This class holds two representations of the clusters it builds. On one hand, the class
Cluster represents the informations needed to compute the description length of a cluster.
On the other hand, the class Node represents the inflection classes being built.
A Node can have children and a parent, a Cluster can be splitted or merged.
This class inherits attributes.
Attributes:
microclasses (dict[str, list]): Inherited. mapping of microclasses exemplars to microclasses inventories.
nodes (dict[frozenset, Node]): Inherited. Maps frozensets of microclass exemplars to Nodes representing clusters.
preferences (dict): Inherited.

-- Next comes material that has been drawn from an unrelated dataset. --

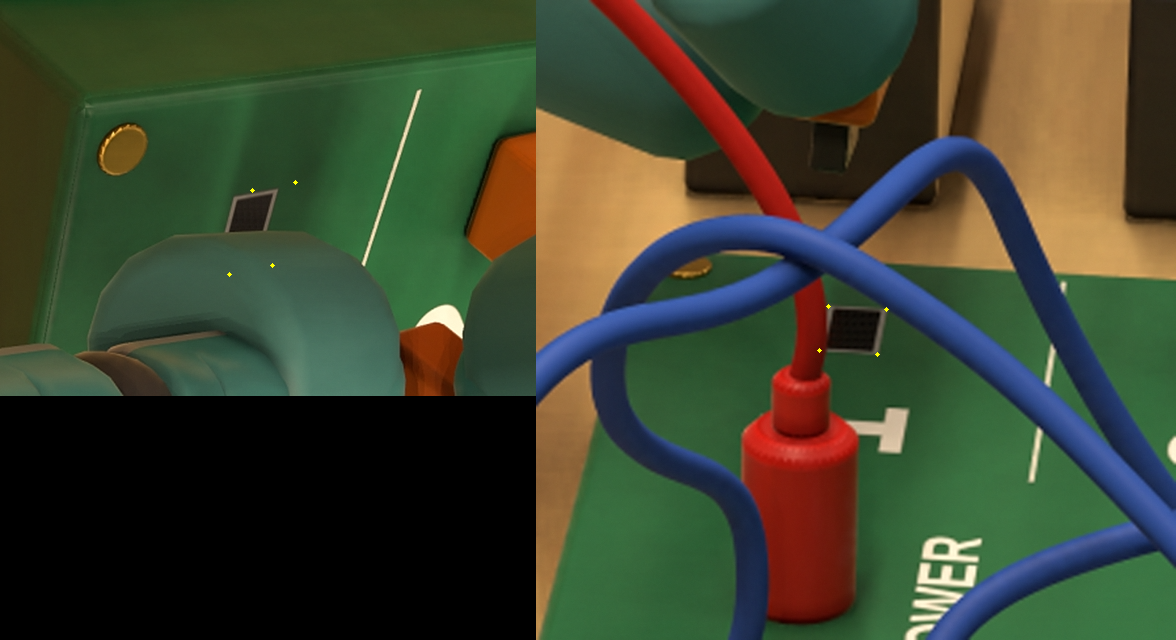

Configuration parameters.
attr (str): (class attribute) always have the value "DL", as the nodes of the Inflection class tree have a "DL" attribute.
DL (float): A description length DL, with DL(system) = DL(M) + DL(C) + DL(P) + DL(R)
M (float): DL(M), the cost in bits to express the mapping between lexemes and microclasses.
C (float): DL(C), the cost in bits to express the mapping between microclasses and clusters.
P (float): DL(P), the cost in bits to express the relation between clusters and patterns.
R (float): DL(R), the cost in bits to disambiguiate which pattern to use in each cluster for each microclasses.
clusters (dict[frozenset, Cluster]): Clusters, indexed by a frozenset of microclass examplars.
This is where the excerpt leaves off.